I thought we were friends! Twins, you said! Now it’s been a week, nearly.
A week! Why? What did I do to you? You left and never even told me fucking why? You know what happened to me! You know what those girls did to me!
(As of today, 30 March 2024)
He hasn’t been in touch.. not a single message. Then I find out he blocked me on TikTok, Reddit (where we met). And possibly also my phone number (as I did try to message him to at least an explanation but it didn’t deliver).
I want to ask why? Why pretend to be my friend? Why send me a “gift” if you knew you were going to stop talking and block me on everything? Why not just tell me you didn’t want to be friends anymore? Why did you copy those last two people who did the exact same thing you have done?
———-
I’ve pretty much lost 5 “new friends” in basically 2 years.
The first 2 happened in 2022. 1 in June/July time, and the other in November.
Then another 2 happened in 2023, first one in May/June time, the second in August/September.
Then there’s this one, 2024. Barely knew me for 3 months. Mostly only 2. Met on Reddit, after I asked for new friends on a subreddit. He messaged me first. I asked him if he wanted to speak on WhatsApp. I did not force him, if he wanted to stay on Reddit, then he should have said? I would have been ok with it even if the messenger on there is slow.
We spoke from January to middle of February. He sent me a gift? It was just some stickers and badges of my favourite things (true crime/horror jokes/cats), which I never asked for?
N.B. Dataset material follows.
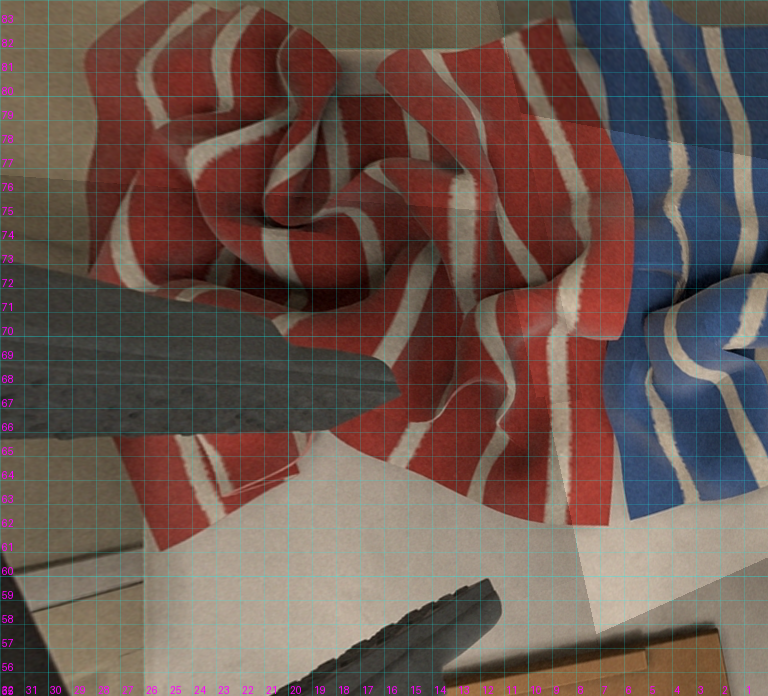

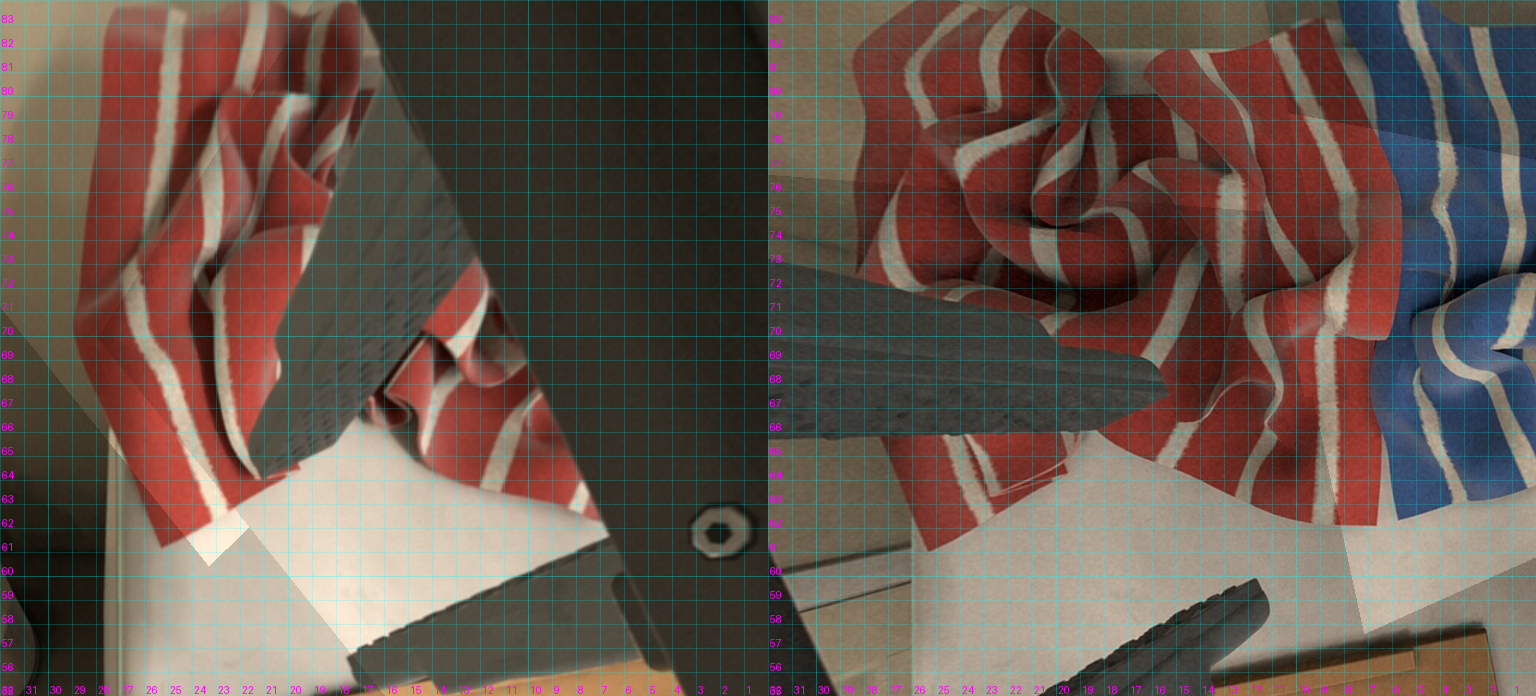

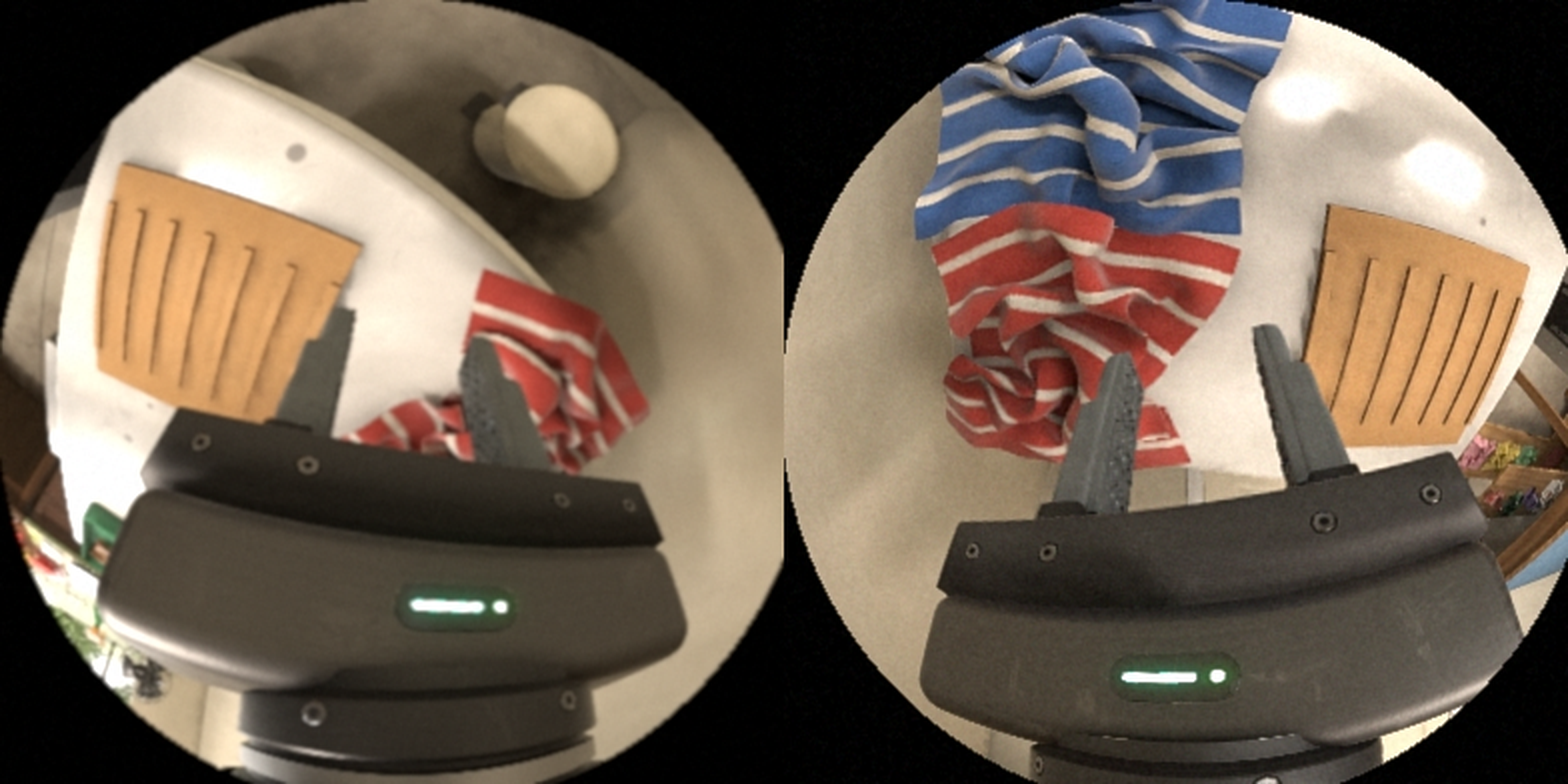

I was appreciative, but I never asked for anything other than friendship!
He barely spoke to me before when he stopped completely. So, I guess I should have known what was coming next, but I was blinded by the fact that I had this new friend, who has the same interests as me, seemed to like me.
And I hate myself for that. For being that weak, when I knew this was going to happen.
So what do I do? Do I go on WhatsApp and message the message I was going to send and if he’s blocked my number, then move on? Or do I just move on now? Forget about it? I just want to know what I did wrong? Or if I did something to offend him? Even though I know I didn’t.
I know it will no doubt end up with me being hurt and angry again, but I’m sure I can handle it.
These are some of the reasons I can think of that may have caused this to happen: (Not Definitive)
I spoke about my mental health and chronic health a lot? (I can admit that I do go on about it sometimes. But he asked me about them! I told him if he was annoyed and wanted to speak about something else, then to tell me to shut up and I would, because I can understand and recognise when I keep repeating things.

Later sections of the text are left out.